On the anniversary of the Carlton Complex Fire’s outbreak, a community looks forward
By Marcy Stamper
The Carlton Complex Long Term Recovery Group (CCLTRG) has come a long way since representatives from social-service agencies, relief organizations, mental health providers, and concerned citizens began meeting in the earliest days after the fire — even before the electricity came back on in July 2014.
As it has learned more about people’s needs — and as needs change — CCLTRG has hired key staff and started work on eight of the 11 homes in their first phase of rebuilding. The group plans to build 40 homes for people with insufficient resources to recover on their own.
With an executive director, a reconstruction project manager, a volunteer coordinator, and a development and communications coordinator, plus a phalanx of volunteers — 678 since last fall, and 3,520 volunteer hours in June alone — CCLTRG is helping hundreds of survivors get back on their feet.
The organization also collaborates with two disaster case managers, who work directly with survivors to create customized recovery plans. The case managers are under the direction of Room One and the Okanogan County Community Action Council.
An unmet-needs roundtable, which generally meets every other week, picks up where other resources have been exhausted. Room One has earmarked 65 percent of their fire-recovery fund to unmet needs.
Individual needs are brought forth confidentially by the case managers. The roundtable consists of representatives from Room One, The Cove, Community Action, the Community Foundation of North Central Washington and other organizations.
CCLTRG committees focus on all aspects of recovery. While housing may be the most visible need, there are also groups working on public safety and communications, infrastructure and power distribution, business continuity and economic development, and agriculture and land restoration.
CCLTRG is dealing with a highly complex situation, where every individual and every case has a different dynamic, said Carlene Anders, executive director of CCLTRG. “Everyone was hurt in some way or another,” she said.
While everyone — even those not directly affected by the fire — suffered some trauma, experience from other disasters suggests that if a community can maintain solid support over the next three to five years, the whole area emerges healthier and more sustainable than before the crisis, said Jim Shelley, a Mennonite Disaster Services (MDS) volunteer with decades of experience, who is helping with rebuilding.
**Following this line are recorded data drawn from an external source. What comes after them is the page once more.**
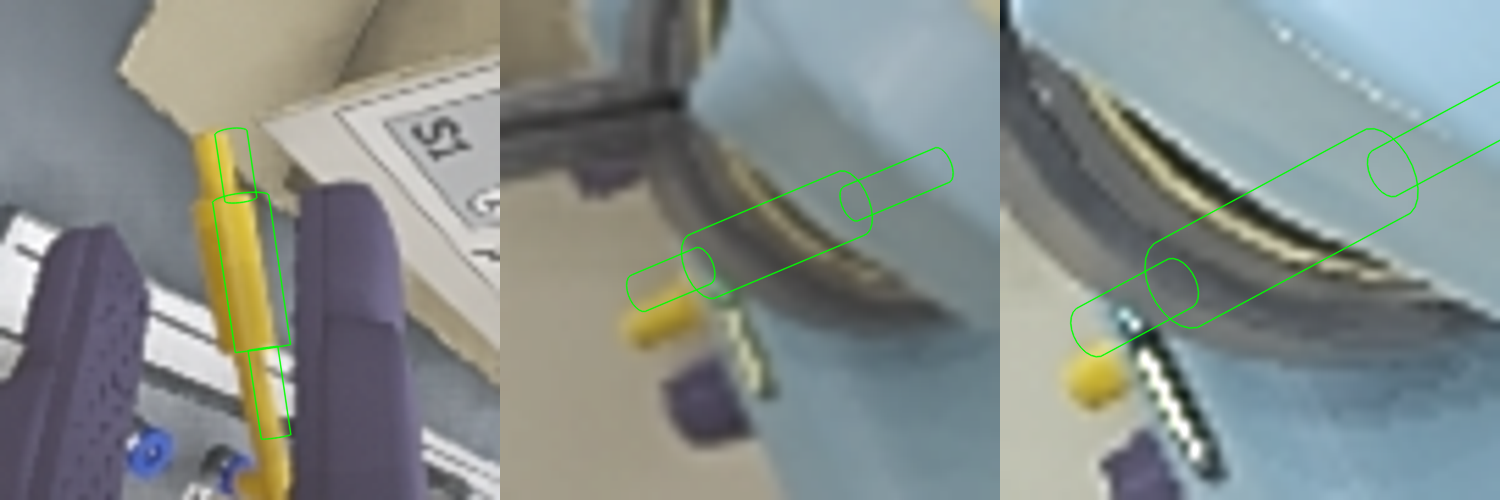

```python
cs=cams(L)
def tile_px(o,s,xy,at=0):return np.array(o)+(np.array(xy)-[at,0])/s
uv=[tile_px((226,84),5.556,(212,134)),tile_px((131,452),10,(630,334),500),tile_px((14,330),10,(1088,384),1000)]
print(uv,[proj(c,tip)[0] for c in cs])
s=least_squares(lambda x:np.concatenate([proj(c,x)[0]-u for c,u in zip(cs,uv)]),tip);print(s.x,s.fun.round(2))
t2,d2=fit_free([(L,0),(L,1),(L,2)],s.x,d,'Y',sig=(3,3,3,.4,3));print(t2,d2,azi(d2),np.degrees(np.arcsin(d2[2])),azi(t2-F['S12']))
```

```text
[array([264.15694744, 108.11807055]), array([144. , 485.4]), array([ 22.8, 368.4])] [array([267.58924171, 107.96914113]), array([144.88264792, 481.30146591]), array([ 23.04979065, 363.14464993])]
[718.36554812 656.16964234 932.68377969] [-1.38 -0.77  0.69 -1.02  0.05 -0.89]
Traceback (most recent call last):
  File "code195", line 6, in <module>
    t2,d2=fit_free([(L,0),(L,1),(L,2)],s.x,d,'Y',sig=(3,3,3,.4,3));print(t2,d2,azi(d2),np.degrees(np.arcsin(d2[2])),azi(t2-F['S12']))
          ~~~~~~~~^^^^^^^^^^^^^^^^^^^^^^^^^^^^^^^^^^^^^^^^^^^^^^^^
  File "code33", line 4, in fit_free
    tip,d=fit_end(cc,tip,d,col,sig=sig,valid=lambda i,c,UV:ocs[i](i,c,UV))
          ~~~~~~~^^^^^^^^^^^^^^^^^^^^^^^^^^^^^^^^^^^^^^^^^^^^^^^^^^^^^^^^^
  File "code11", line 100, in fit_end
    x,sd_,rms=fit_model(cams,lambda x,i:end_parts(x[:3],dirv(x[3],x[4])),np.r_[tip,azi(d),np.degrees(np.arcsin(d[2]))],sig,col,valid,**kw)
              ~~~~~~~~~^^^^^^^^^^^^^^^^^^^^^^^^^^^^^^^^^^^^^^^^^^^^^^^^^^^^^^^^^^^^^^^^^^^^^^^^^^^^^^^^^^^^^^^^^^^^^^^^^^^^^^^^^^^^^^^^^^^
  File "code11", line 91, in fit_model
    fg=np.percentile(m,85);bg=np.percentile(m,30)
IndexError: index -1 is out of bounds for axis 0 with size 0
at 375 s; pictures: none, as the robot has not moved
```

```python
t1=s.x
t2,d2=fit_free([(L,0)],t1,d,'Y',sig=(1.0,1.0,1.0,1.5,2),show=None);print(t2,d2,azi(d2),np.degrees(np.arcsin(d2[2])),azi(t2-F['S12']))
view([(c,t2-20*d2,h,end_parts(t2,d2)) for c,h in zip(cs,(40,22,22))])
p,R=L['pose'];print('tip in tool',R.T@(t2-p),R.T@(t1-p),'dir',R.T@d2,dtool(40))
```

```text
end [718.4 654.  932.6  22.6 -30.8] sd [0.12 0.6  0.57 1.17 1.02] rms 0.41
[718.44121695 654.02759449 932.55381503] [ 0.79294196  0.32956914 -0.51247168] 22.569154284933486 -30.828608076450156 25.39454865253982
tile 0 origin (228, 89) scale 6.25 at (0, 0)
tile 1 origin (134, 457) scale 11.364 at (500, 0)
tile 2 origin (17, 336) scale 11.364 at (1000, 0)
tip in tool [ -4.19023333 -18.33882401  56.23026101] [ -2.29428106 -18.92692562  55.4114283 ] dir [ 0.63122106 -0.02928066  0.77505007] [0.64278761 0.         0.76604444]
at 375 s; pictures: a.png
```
CCLTRG expects to be in place for at least three years, said Anders.
Volunteers are vital
Volunteer groups with expertise in managing disasters and in various phases of rebuilding — from framing to roofing to managing crews — have devoted countless hours and actual cash to help fire survivors.
MDS is one of the key participants, with project managers here for seven weeks at a time to coordinate specific construction projects. They manage volunteers who donate anywhere from a day to a week of their time. Some are retired, some donate part of their vacation time, and others are students on summer break.
The first managers, Robert and Sally Unrau, just completed their volunteer shift this past weekend, handing over the reins to Jim and Karen Shelley. Both couples, from the Boise area, bring years of experience working in disasters, from hurricanes to floods to fires. They create a daily schedule to track the volunteers and the jobs.
Established in 1950, MDS has evolved and grown more efficient, said Jim Shelley. They developed standardized house plans that they can adapt to local building codes.
“We can take any volunteer willing to learn and bring that person up to speed in about two days,” said Robert Unrau, who retired from a career as an architect and now devotes much of his time to helping in disasters.
Two young women from the Amish community in Lancaster, Pennsylvania, traveled cross-country by train to cook for the Mennonite volunteer crews.
“We don’t come to convert, but to share, said Kevin Froese, vice chair of the Washington MDS region. “Our faith is very important to us. One of the reasons we do this is because of who we serve,” said Karen Shelley.
One of the most fulfilling aspects of the work is that they usually get to know the people they’re building houses for. “One of the most important things we do as volunteers is listen to stories, to the emotional trauma of disaster. That’s part of their healing,” said Karen Shelley.
“People would have given up,” said a fire survivor who was sharing dinner with the Mennonite volunteers. Because so much of the work is physically and emotionally exhausting — people could be hauling rocks or replacing fences — they get energy from working with volunteers, which in turn helps others, she said.
Not only does the work benefit the client, but it also helps the volunteers. Jim Shelley described volunteers who arrived shy and withdrawn and left feeling competent and animated.
They see the same effect on the clients. “Seeing the client relationship with the volunteers — there are tears every single week,” said Anders. “The kindness empowers the homeowner.”
“One client told us, ‘I’ve never had so many real friends in my life,’” said Jim Shelley.
“It’s both exhilarating and draining. There’s no way to describe the feeling of helping someone who’s been through so much trauma,” said Sally Unrau. Despite the energy and fulfillment they get from their work, “We’re ready to kick back in our recliners and watch nonsense TV,” she said.